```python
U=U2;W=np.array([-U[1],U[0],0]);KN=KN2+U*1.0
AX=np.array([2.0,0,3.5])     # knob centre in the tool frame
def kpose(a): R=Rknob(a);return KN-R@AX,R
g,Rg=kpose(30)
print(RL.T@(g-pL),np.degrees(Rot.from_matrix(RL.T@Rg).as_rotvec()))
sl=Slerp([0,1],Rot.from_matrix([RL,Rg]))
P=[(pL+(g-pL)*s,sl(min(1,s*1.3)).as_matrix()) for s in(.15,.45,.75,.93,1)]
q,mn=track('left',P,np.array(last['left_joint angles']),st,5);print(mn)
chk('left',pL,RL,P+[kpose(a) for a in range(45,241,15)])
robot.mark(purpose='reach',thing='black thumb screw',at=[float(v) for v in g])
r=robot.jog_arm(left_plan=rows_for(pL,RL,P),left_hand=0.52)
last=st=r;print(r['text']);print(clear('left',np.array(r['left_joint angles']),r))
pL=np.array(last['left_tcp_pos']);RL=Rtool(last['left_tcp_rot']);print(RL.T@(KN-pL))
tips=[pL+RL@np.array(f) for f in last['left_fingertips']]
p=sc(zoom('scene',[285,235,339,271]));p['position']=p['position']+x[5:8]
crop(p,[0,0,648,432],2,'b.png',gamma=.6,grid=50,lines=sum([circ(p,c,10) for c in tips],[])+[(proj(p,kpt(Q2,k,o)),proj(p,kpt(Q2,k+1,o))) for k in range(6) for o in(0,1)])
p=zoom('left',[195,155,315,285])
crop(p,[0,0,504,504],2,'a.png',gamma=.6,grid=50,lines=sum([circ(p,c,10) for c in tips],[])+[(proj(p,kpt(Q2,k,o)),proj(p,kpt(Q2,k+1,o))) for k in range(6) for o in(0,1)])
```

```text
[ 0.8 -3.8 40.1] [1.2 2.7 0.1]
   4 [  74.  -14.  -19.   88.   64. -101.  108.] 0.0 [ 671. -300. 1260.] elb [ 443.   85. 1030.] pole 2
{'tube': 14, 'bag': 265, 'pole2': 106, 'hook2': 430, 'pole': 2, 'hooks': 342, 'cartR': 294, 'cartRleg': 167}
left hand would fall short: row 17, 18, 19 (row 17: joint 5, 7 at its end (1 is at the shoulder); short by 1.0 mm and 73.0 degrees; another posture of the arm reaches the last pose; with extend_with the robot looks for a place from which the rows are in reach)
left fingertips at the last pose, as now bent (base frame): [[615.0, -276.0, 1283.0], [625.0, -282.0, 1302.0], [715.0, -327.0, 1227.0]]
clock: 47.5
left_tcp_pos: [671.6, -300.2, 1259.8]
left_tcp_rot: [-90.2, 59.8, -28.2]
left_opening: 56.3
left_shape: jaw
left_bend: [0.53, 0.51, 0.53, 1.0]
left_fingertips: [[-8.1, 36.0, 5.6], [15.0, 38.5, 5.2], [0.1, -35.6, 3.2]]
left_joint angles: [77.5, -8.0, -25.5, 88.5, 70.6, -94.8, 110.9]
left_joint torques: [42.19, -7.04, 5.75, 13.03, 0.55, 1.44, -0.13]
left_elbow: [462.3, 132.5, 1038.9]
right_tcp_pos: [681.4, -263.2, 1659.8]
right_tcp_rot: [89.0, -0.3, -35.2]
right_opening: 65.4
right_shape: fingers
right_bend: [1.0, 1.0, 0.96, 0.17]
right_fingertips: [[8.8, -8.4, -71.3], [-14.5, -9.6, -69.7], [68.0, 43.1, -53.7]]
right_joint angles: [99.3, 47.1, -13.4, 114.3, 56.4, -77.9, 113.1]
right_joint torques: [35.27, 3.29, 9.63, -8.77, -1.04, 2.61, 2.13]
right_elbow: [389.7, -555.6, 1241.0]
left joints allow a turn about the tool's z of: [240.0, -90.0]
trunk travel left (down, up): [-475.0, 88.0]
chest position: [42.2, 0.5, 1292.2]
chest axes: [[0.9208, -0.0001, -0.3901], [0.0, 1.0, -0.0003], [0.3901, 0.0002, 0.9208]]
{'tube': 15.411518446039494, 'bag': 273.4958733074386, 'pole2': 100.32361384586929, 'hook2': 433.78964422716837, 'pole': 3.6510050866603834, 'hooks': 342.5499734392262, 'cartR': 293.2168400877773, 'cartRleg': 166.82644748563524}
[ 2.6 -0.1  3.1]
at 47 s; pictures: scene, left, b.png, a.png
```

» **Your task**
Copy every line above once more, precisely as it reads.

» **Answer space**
```python
U=U2;W=np.array([-U[1],U[0],0]);KN=KN2+U*1.0
AX=np.array([2.0,0,3.5])     # knob centre in the tool frame
def kpose(a): R=Rknob(a);return KN-R@AX,R
g,Rg=kpose(30)
print(RL.T@(g-pL),np.degrees(Rot.from_matrix(RL.T@Rg).as_rotvec()))
sl=Slerp([0,1],Rot.from_matrix([RL,Rg]))
P=[(pL+(g-pL)*s,sl(min(1,s*1.3)).as_matrix()) for s in(.15,.45,.75,.93,1)]
q,mn=track('left',P,np.array(last['left_joint angles']),st,5);print(mn)
chk('left',pL,RL,P+[kpose(a) for a in range(45,241,15)])
robot.mark(purpose='reach',thing='black thumb screw',at=[float(v) for v in g])
r=robot.jog_arm(left_plan=rows_for(pL,RL,P),left_hand=0.52)
last=st=r;print(r['text']);print(clear('left',np.array(r['left_joint angles']),r))
pL=np.array(last['left_tcp_pos']);RL=Rtool(last['left_tcp_rot']);print(RL.T@(KN-pL))
tips=[pL+RL@np.array(f) for f in last['left_fingertips']]
p=sc(zoom('scene',[285,235,339,271]));p['position']=p['position']+x[5:8]
crop(p,[0,0,648,432],2,'b.png',gamma=.6,grid=50,lines=sum([circ(p,c,10) for c in tips],[])+[(proj(p,kpt(Q2,k,o)),proj(p,kpt(Q2,k+1,o))) for k in range(6) for o in(0,1)])
p=zoom('left',[195,155,315,285])
crop(p,[0,0,504,504],2,'a.png',gamma=.6,grid=50,lines=sum([circ(p,c,10) for c in tips],[])+[(proj(p,kpt(Q2,k,o)),proj(p,kpt(Q2,k+1,o))) for k in range(6) for o in(0,1)])
```

```text
[ 0.8 -3.8 40.1] [1.2 2.7 0.1]
   4 [  74.  -14.  -19.   88.   64. -101.  108.] 0.0 [ 671. -300. 1260.] elb [ 443.   85. 1030.] pole 2
{'tube': 14, 'bag': 265, 'pole2': 106, 'hook2': 430, 'pole': 2, 'hooks': 342, 'cartR': 294, 'cartRleg': 167}
left hand would fall short: row 17, 18, 19 (row 17: joint 5, 7 at its end (1 is at the shoulder); short by 1.0 mm and 73.0 degrees; another posture of the arm reaches the last pose; with extend_with the robot looks for a place from which the rows are in reach)
left fingertips at the last pose, as now bent (base frame): [[615.0, -276.0, 1283.0], [625.0, -282.0, 1302.0], [715.0, -327.0, 1227.0]]
clock: 47.5
left_tcp_pos: [671.6, -300.2, 1259.8]
left_tcp_rot: [-90.2, 59.8, -28.2]
left_opening: 56.3
left_shape: jaw
left_bend: [0.53, 0.51, 0.53, 1.0]
left_fingertips: [[-8.1, 36.0, 5.6], [15.0, 38.5, 5.2], [0.1, -35.6, 3.2]]
left_joint angles: [77.5, -8.0, -25.5, 88.5, 70.6, -94.8, 110.9]
left_joint torques: [42.19, -7.04, 5.75, 13.03, 0.55, 1.44, -0.13]
left_elbow: [462.3, 132.5, 1038.9]
right_tcp_pos: [681.4, -263.2, 1659.8]
right_tcp_rot: [89.0, -0.3, -35.2]
right_opening: 65.4
right_shape: fingers
right_bend: [1.0, 1.0, 0.96, 0.17]
right_fingertips: [[8.8, -8.4, -71.3], [-14.5, -9.6, -69.7], [68.0, 43.1, -53.7]]
right_joint angles: [99.3, 47.1, -13.4, 114.3, 56.4, -77.9, 113.1]
right_joint torques: [35.27, 3.29, 9.63, -8.77, -1.04, 2.61, 2.13]
right_elbow: [389.7, -555.6, 1241.0]
left joints allow a turn about the tool's z of: [240.0, -90.0]
trunk travel left (down, up): [-475.0, 88.0]
chest position: [42.2, 0.5, 1292.2]
chest axes: [[0.9208, -0.0001, -0.3901], [0.0, 1.0, -0.0003], [0.3901, 0.0002, 0.9208]]
{'tube': 15.411518446039494, 'bag': 273.4958733074386, 'pole2': 100.32361384586929, 'hook2': 433.78964422716837, 'pole': 3.6510050866603834, 'hooks': 342.5499734392262, 'cartR': 293.2168400877773, 'cartRleg': 166.82644748563524}
[ 2.6 -0.1  3.1]
at 47 s; pictures: scene, left, b.png, a.png
```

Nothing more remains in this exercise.